How one OEM helped a utility reduce from 16 types of pumps to three
by Brandon Sayers
July 10, 2018

Following the submittal phase, the packaged lift station is completely manufactured and shipped to the county. Once notified that the lift station is in transit, the county schedules their workforce to begin the demolition and replacement of any structural components that need to be replaced, i.e., wet wells, valve vaults, piping sections, etc.

In the case of the above-ground mid-range stations, installations are conducted with only existing public works staff, a convenience only made possible by the improved technical knowledge of the standard design.

“We [public works technicians] do all the work for the wet well, the piping, so that we can easily install the lift station when it arrives,” Brown said. “All we have to do is run the pressure line, run the electrical and install the base and we’re off running.”

The county prefers this construction approach because of the knowledge it gives their operations staff for the future operation of the lift station. Operators develop a deeper understanding of how the station is assembled and how it operates through this installation method.
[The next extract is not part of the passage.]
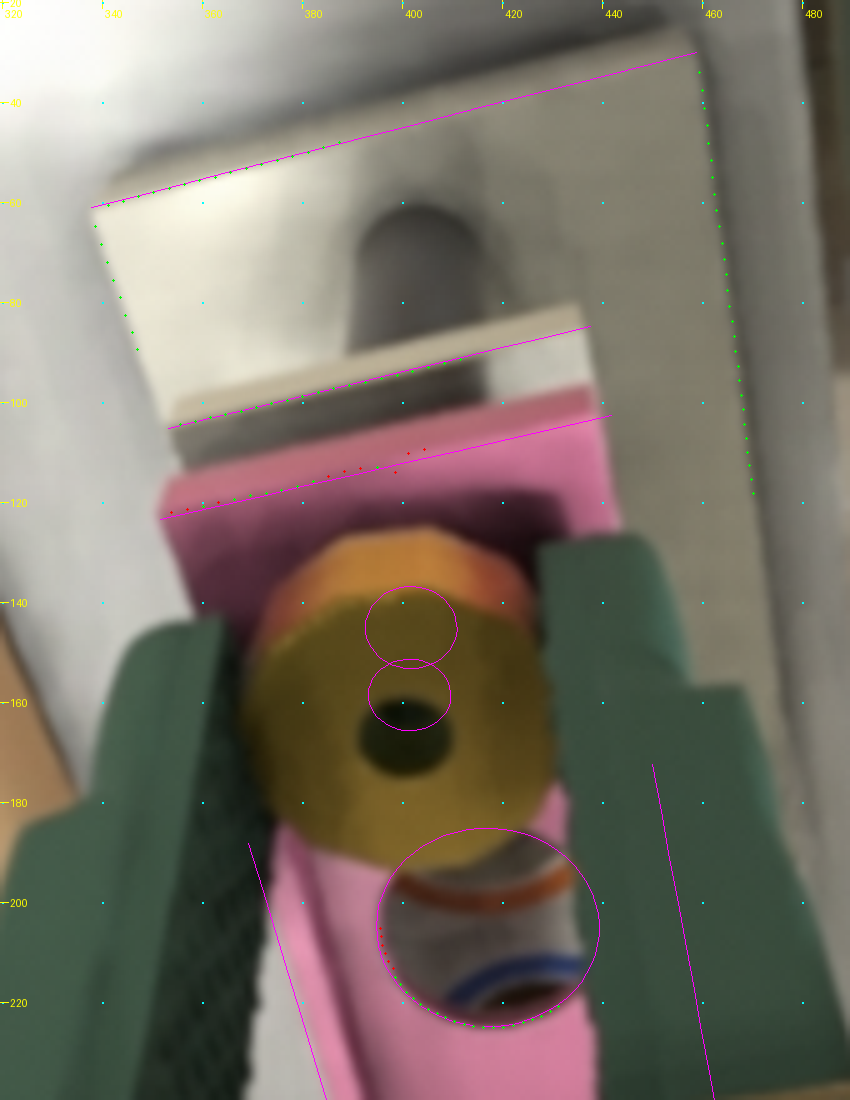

While this approach initially required additional county staff resources to handle installation, the costs are more than absorbed in other ways: reduced out-of-pocket expense for contractors, and long-term gain in operation and maintenance costs because of the operators’ increased ability to troubleshoot and anticipate problems before they become emergencies.

Overall, the tiered approach provides Fremont County with many time- and cost-saving benefits.

Size and complexity of spare parts inventory has been significantly reduced. Ongoing consulting engineering and contracting fees are virtually eliminated.